Told first person, in Mary’s wistful, independent voice, the story begins with a prologue in which two brothers are working in a grain silo. The elder, Eddie Golden, a local hero and basketball standout, steps into an air pocket in the grain and is sucked in faster than his younger brother, who is referred to as a sissy, can even react or reach him. Only the younger brother, Robert, was wearing a safety harness. This is the book’s key loss, the death of the hero. The ripples from its untimely horror last for decades and color every corner of the narrative. The town cannot accept that the younger, less athletic brother survived, and they blame Robert for Eddie’s death and for the loss of jobs that the destruction of the silo initiates. He is basically hounded out of town. Robert’s return years later to be with his mother, who is dying, is what triggers the action of this thoughtful and compelling novel.
“A mortician is an illusionist. The goal is to cushion reality, slow down how fast the hurt seeps in,” Mary says. But the hurt always seeps in. Reality always reveals itself, even through makeup, even after two feet of snow have melted away. “All I know is I’ve lived a cautious life, and it hasn’t made me happy.”
It feels inevitable that the two loners, the two pariahs — Mary and Robert — would find each other. They do and they don’t. It is the author’s ability to see lives in full that allows her to write from a position of such authority that all decisions seem real — tenuous, natural, human. Henderson’s characters are fully realized, happy and sad, flawed and noble, kind and mean-spirited. “In every community, there are always the lost and unloved: transients, prisoners, and elderly who die alone on the prairie.”

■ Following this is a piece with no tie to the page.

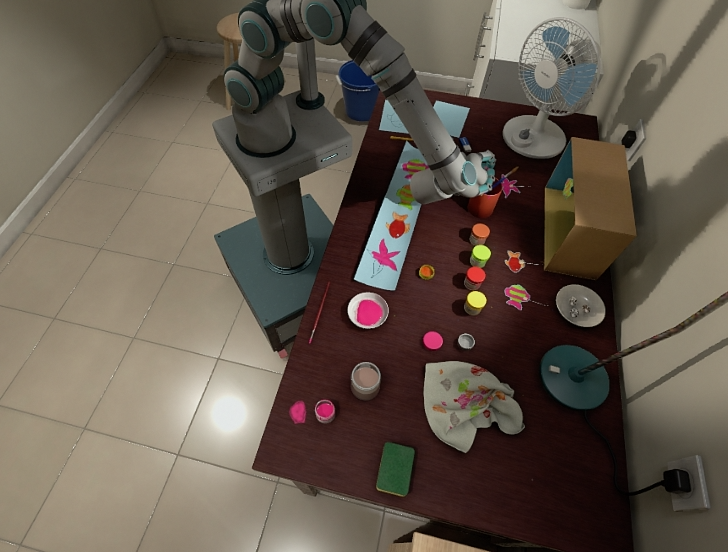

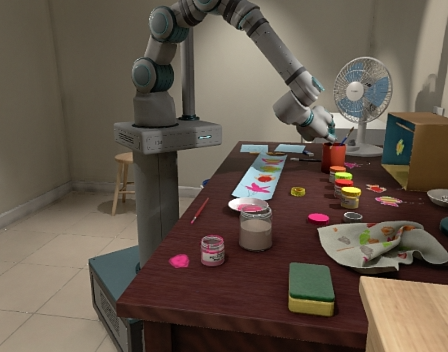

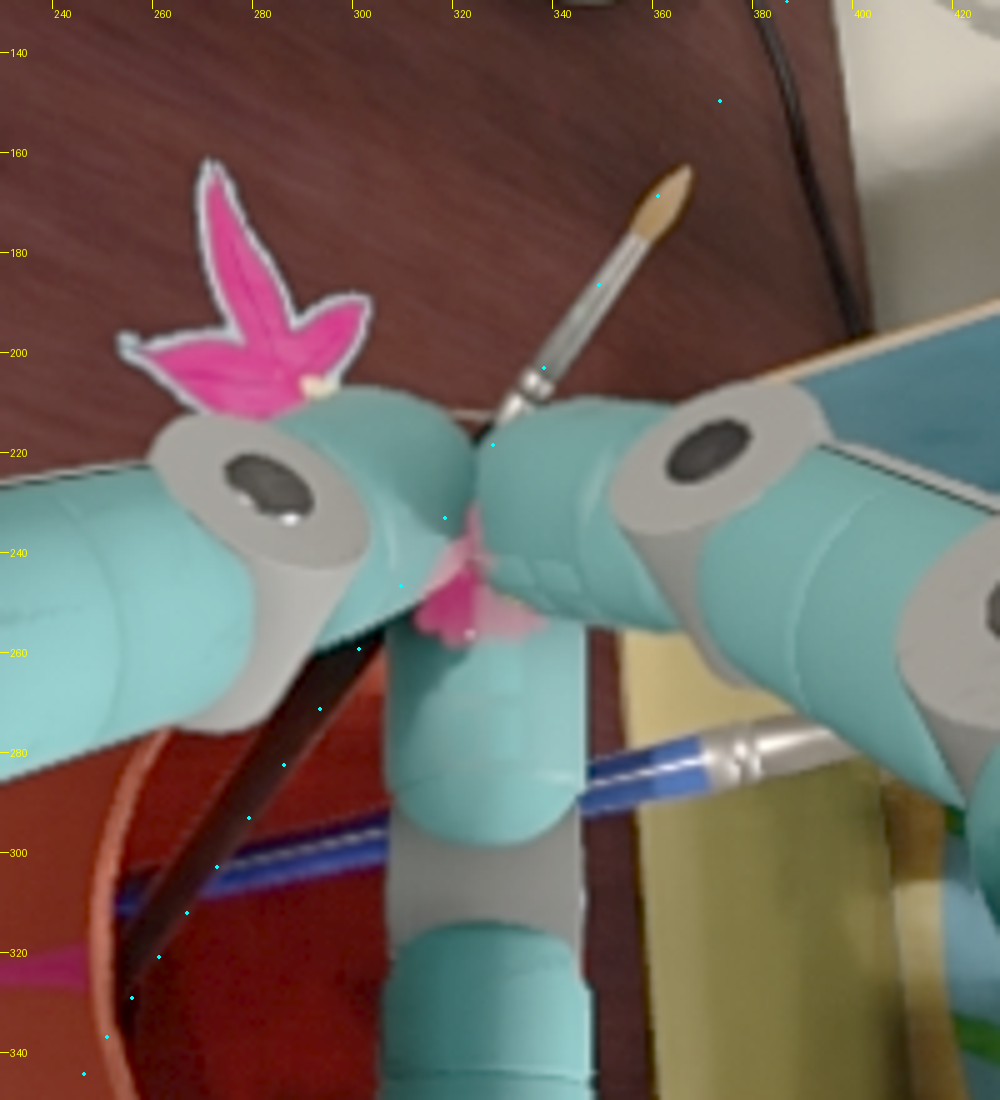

Henderson has Anne Tyler’s gentle touch with character. She is genuinely fond of these imperfect humans, and readers will leave them reluctantly. She also has Gretel Erhlich’s sense of place and observational technique. Petroleum is a small town brought into shimmering reality by the alchemy of the author’s telling details and memorable denizens. “We all have to make an extra effort during these tough times,” Mary says, “adding a little water to the milk, a little vegetable oil to the gasoline. Everyone gets by as they can.” Henderson gives the grit and the gentleness in equal measure, and her story is stronger for it. And, she has Eudora Welty’s gift of crafting simple, informative, yet elegant sentences.
With this sophomore effort, The Flicker of Old Dreams — a truly great title — Susan Henderson has begun a career to watch. She may well be the next Welty, or Tyler, or Jane Smiley. But she will also be Susan Henderson, wise and courageous and skilled, a storyteller of the first water. I, for one, am looking forward to her next novel.